CA Pau, ch. des etrangers-jld, 21 mai 2024, n° 24/01442

PAU

Ordonnance

Autre

CA Pau n° 24/01442

21 mai 2024

N° 24/01711

RÉPUBLIQUE FRANÇAISE

AU NOM DU PEUPLE FRANÇAISE

COUR D'APPEL DE PAU

L743-21, L743-23, R743-10, R743-11 et R743-18 du code de l'entrée et du séjour des étrangers et du droit d'asile,

ORDONNANCE DU vingt et un Mai deux mille vingt quatre

Numéro d'inscription au répertoire général N° RG 24/01442 - N° Portalis DBVV-V-B7I-I3GM

Décision déférée ordonnance rendue le 19 mai 2024 par le juge des libertés et de la détention du tribunal judiciaire de Bayonne,

Nous, Joëlle GUIROY, Conseillère, désignée par Ordonnance de Monsieur le Premier Président de la Cour d'appel de Pau en date du 18 décembre 2023, assistée de Sylvie HAUGUEL, Greffière,

APPELANT

M. [M] X SE DISANT [R]

né le 06 Novembre 1973 à [Localité 2] (GÉORGIE)

de nationalité Géorgienne

Retenu au centre de rétention d'[Localité 3]

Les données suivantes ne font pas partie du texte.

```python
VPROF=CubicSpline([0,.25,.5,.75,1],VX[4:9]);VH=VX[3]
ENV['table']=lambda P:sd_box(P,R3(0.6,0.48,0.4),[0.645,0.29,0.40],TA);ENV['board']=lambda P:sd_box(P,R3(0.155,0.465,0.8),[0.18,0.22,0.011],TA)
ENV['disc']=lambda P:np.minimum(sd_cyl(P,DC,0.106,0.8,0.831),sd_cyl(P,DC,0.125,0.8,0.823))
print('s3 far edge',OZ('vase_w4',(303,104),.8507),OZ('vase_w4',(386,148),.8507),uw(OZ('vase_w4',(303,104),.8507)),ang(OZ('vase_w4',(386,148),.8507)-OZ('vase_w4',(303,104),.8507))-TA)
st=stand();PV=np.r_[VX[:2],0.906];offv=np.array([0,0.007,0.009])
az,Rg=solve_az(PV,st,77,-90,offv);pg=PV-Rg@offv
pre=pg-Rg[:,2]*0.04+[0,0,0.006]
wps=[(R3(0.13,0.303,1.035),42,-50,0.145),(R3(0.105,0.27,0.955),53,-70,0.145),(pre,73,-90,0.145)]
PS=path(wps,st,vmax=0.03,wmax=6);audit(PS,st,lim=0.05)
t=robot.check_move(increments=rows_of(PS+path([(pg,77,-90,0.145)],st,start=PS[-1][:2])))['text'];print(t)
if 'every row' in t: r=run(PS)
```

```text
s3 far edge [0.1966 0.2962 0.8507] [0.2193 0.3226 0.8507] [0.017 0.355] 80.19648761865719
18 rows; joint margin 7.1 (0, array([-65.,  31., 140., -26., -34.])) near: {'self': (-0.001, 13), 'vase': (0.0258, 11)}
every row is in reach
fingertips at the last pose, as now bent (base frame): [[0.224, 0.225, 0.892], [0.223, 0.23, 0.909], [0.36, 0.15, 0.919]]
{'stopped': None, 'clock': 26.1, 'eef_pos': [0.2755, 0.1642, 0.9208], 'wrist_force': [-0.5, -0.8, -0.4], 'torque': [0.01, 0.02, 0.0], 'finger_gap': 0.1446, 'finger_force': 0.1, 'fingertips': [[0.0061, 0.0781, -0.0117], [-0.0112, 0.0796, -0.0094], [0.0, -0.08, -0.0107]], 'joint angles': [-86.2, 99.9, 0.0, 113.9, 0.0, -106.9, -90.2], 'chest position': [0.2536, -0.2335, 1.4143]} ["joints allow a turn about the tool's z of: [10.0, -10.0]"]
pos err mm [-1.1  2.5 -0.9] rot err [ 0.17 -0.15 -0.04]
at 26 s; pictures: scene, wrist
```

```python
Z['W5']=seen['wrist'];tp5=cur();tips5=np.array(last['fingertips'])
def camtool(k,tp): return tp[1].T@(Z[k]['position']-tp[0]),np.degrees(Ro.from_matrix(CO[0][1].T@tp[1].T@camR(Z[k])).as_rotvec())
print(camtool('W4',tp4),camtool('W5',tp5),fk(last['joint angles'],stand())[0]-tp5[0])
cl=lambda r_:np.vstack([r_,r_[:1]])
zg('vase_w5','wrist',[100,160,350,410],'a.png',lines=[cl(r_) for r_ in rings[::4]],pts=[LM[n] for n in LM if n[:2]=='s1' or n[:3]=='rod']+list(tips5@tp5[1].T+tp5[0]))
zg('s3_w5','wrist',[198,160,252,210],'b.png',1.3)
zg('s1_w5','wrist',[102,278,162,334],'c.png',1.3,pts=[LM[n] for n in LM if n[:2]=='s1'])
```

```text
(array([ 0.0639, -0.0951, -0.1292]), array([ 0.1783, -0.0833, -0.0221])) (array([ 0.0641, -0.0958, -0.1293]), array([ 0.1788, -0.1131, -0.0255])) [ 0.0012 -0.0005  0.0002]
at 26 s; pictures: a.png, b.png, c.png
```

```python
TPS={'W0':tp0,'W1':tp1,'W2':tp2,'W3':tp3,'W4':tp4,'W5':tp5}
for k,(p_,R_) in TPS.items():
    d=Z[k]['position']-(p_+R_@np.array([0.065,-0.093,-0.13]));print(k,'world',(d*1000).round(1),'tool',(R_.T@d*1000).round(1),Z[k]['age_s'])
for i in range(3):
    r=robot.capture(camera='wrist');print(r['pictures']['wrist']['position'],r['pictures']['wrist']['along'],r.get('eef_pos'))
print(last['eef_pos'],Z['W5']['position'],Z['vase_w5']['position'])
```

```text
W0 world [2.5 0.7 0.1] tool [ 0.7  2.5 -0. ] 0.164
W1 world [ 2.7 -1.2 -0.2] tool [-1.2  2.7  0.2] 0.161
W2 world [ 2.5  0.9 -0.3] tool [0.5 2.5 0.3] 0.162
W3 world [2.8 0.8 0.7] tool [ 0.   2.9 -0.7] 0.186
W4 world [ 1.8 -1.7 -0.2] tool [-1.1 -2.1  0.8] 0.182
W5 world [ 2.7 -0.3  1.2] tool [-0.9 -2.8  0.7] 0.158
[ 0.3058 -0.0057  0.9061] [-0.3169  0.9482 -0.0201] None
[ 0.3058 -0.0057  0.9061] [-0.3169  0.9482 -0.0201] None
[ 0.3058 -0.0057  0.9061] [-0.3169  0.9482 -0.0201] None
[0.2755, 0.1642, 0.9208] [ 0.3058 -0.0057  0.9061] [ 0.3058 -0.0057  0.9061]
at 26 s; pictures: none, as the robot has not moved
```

Comparant et assisté de Maître Marie-Claude LABORDE-APELLE, avocat au barreau de Pau

INTIMES :

Le PRÉFET DE LA CHARENTE, avisé, absent

MINISTÈRE PUBLIC, avisé de la date et heure de l'audience,

ORDONNANCE :

- réputée contradictoire, après débats en audience publique,

*********

Vu les dispositions des articles L 614-1 à L 614-15, L 732-8, L 743-5, L 743-10 , L 743-20, L.741-1, 741-4-5-7-9, L 7441, L 751-9 et -10, L .743-14, -15 et L 743-17, L 743-19 et L 743-25, et R.743-1 à R 743-8 et R 743-21 du code de l'entrée et du séjour des étrangers et du droit d'asile (ceseda),

Vu l'obligation de quitter le territoire français avec interdiction de retour pour une durée de 3 ans prise par le préfet de Dordogne le 29 août 2023 notifiée à M. [M] [R] le 1er septembre 2023,

Vu la décision de placement en rétention administrative prise le 16/O5/2024 par le préfet de la Charente à l'encontre de M. [M] [R],

Vu la requête de M. [M] [R] en contestation de la régularité de la décision de placement en rétention administrative en date du 18/05/2024 réceptionnée le 18 mai 2024 à 13h13 et enregistrée par le greffe du juge des libertés et de la détention le 18 mai 2024 à 14h50,

Vu la requête de l'autorité administrative en date du 17 mai 2024 reçue le 17 mai 2024 à 16h15 et enregistrée le 17 mai 2024 a 17h tendant à la prolongation de la rétention de M. [M] [R] dans les locaux ne relevant pas de l'administration pénitentiaire pour une durée de vingt huit jours,

Vu l'extrait individualisé du registre prévu à l'article L,744-2 du CESEDA émargé par l'intéressé,

Vu l'ordonnance du juge des libertés et de la détention du Tribunal judiciaire de Bayonne en date du 19 mai 2024 qui, par décision assortie de l'exécution provisoire, a :

- ordonné la jonction du dossier N° RG 24/00638 au dossier N° RG 24/00642 - N° Portalis DBZ7-W-B71-FPZJ, statuant en une seule et même ordonnance ;

- déclaré recevable la requête de M. [M] [R] en contestation de placement en rétention ;

- rejeté la requête de M. [M] [R] en contestation de placement en rétention ;

- déclaré recevable la requête en prolongation de la rétention administrative présentée par le Préfet de la Charente ;

- Y faisant droit, ordonné la prolongation de la rétention de M. [M] [R] pour une durée de vingt-huit jours a l'issue du délai de 48 heures de la rétention ;

- dit n'y avoir lieu à faire application des dispositions relatives aux dépens.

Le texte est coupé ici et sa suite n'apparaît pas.